Vide suo padre, giovane, forte, generoso, imbevuto di verità e giustizia. Ascoltò la sua voce calda impartire lezioni ad un piccolo Ioria che somigliava troppo a lui da piccolo. E vide sua madre, come un tempo l’aveva vista Aioros: con un sorriso da bambina che ormai non aveva più. Vide le risate, le confessioni, le promesse. Vide i baci e gli addii. Durò anni. E lui era presente.
E poi apparve un volto di fanciulla. Lui non sapeva chi era, eppure la conosceva. E lei stava chiamando il suo nome.
Poi il tempo si riavvolse e ricominciò a scorrere normalmente. I suoi occhi tornarono a vedere il presente: il luccicante oro delle vestigia sacre.
“Alexi.” Lo chiamò la voce leggermente allarmata di Ioria, mentre gli toccava un braccio.
“Cosa è successo?” Domandò confuso il ragazzo, guardando prima uno poi l’altro dei suoi accompagnatori.
“Devi dircelo tu.” Fece Milo. “Per un attimo ti sei estraniato ed abbiamo sentito…” Guardò Ioria, per avere conferma, lui annuì.
“Abbiamo avvertito il tuo cosmo.” Affermò il cavaliere di Leo.
“Solo un attimo?” Chiese Alexi, loro annuirono. “Per me è durato così tanto…”
“Vuoi dirci che cosa è successo?” L’interrogò Ioria.
“Ho visto mio padre, la sua vita…” Rispose assorto il ragazzo. “Devo andare da lei.” Aggiunse deciso, sottraendosi alla presa blanda di Leo.
“Da chi?” Chiese perplesso Milo.
“Da Atena.” Rispose sicuro Alexi, precedendoli verso l’uscita del tempio.
Ioria fece per seguirlo ma fu bloccato dalla presa di Milo sul braccio, che lo fece fermare e voltare verso il compagno d’armi.
“Non fare finta che non sia successo niente.” Gli disse Scorpio a bassa voce. “È stato inquietante.”
“È inutile stare qui a farci domande di cui non abbiamo la risposta.” Ribatté Leo, anche se la voce non gli uscì sicura come avrebbe voluto. “Solo Lady Saori può chiarire i nostri dubbi.”  
Milo, con una smorfia poco convinta, lo lasciò andare e quindi lo seguì verso l’uscita della nona casa – ancora un semplice buco nel muro. Il cavaliere, però, non poté impedirsi di continuare a pensarci, mentre osservava zio e nipote salire tranquilli verso le rovine del decimo tempio.

I dubbi, però, aumentarono solamente, nel momento in cui Alexandros incontrò Saori Kido.
Non ci furono presentazioni, né domande o risposte. Sembrò solo che il tempo si fermasse, quando si guardarono negli occhi, sotto lo sguardo incredulo dei cavalieri di bronzo e di Ioria e Milo.
“Ti stavo aspettando.” Disse la fanciulla al ragazzo, con un sorriso dolcissimo.
“Lo so.” Annuì lui.
“Finalmente sei arrivato.” Continuò la Dea, prima di aprire le braccia per lui.

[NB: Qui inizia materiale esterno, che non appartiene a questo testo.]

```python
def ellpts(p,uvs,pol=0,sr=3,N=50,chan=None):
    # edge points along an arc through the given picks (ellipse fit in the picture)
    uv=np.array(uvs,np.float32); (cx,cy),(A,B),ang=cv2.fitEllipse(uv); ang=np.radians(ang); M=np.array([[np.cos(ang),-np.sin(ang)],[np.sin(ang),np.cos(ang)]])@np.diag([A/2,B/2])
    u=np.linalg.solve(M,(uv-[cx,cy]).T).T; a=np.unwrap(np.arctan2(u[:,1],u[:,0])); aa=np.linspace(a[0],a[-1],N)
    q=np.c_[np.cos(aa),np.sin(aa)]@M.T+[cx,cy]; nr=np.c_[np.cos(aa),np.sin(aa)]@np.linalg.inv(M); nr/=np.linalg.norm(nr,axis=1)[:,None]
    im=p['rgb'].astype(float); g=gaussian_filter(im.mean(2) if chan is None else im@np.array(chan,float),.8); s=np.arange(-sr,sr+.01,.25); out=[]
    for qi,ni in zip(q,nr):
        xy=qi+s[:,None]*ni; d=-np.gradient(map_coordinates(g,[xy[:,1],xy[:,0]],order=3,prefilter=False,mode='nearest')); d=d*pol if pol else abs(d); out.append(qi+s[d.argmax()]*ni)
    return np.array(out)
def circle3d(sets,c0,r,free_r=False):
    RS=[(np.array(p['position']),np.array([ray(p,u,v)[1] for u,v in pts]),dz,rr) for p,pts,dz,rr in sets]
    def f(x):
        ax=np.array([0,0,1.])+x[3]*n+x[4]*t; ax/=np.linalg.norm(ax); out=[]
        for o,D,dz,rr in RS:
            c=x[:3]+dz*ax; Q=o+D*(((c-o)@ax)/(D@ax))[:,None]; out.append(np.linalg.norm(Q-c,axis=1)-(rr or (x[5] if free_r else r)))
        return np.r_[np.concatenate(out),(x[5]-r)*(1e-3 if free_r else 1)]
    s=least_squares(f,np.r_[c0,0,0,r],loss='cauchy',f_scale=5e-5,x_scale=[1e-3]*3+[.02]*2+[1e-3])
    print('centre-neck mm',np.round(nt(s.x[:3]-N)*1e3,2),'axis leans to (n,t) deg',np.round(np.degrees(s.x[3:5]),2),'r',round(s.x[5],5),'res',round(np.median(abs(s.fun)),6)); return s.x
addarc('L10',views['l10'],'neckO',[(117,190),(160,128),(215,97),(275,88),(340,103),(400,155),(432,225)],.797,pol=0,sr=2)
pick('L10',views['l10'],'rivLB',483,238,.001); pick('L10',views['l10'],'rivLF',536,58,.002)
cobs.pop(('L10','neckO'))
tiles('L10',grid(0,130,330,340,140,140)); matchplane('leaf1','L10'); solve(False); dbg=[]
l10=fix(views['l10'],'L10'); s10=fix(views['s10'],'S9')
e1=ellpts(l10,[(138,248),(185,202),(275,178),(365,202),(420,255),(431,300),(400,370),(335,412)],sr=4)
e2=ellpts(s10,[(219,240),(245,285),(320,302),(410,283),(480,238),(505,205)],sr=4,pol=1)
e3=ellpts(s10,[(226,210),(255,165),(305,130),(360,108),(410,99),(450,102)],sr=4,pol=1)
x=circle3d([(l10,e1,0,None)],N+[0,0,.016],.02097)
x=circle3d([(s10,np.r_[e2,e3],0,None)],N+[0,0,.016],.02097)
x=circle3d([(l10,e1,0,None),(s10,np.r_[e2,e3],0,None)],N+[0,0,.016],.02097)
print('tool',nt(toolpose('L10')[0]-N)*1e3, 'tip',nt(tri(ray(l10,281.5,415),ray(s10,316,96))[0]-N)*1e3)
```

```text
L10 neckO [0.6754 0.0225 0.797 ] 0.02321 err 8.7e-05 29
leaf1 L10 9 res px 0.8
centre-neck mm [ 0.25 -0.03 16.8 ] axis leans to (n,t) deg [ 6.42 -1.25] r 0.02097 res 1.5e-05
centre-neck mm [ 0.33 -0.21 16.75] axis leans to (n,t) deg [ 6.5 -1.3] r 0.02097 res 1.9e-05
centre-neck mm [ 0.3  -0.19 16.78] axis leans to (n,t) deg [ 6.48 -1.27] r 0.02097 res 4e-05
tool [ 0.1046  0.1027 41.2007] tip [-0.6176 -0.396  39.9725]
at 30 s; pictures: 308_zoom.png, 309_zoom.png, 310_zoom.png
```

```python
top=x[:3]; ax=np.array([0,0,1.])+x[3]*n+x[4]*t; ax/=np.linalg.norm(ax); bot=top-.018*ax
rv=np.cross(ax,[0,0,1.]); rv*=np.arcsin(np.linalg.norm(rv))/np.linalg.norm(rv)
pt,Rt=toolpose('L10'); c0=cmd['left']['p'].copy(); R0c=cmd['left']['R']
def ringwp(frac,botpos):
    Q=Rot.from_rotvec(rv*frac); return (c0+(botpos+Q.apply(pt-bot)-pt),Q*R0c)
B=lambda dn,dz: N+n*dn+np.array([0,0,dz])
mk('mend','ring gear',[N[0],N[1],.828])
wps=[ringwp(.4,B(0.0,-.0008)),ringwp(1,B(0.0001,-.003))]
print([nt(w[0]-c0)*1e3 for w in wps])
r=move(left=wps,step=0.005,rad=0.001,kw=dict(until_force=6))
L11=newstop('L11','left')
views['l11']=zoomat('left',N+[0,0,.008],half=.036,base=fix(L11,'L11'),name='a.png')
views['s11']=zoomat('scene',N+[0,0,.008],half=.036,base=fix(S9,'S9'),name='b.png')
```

Alexandros l’abbracciò delicatamente, mentre le espressioni allibite e scandalizzate dei santi di bronzo parlavano da sole.
“Mi sei mancata.” Le sussurrò Alexi. Non sapeva perché lo diceva, visto che l’incontrava per la prima volta, ma sentiva che era la verità.
“Anche tu.” Rispose Saori, carezzandogli i capelli biondi.
Ed a quel punto, nessuno seppe veramente più che cosa dire. Tranne Seiya, che protestò vibratamente per il modo irrispettoso con cui quel tipo toccava Milady.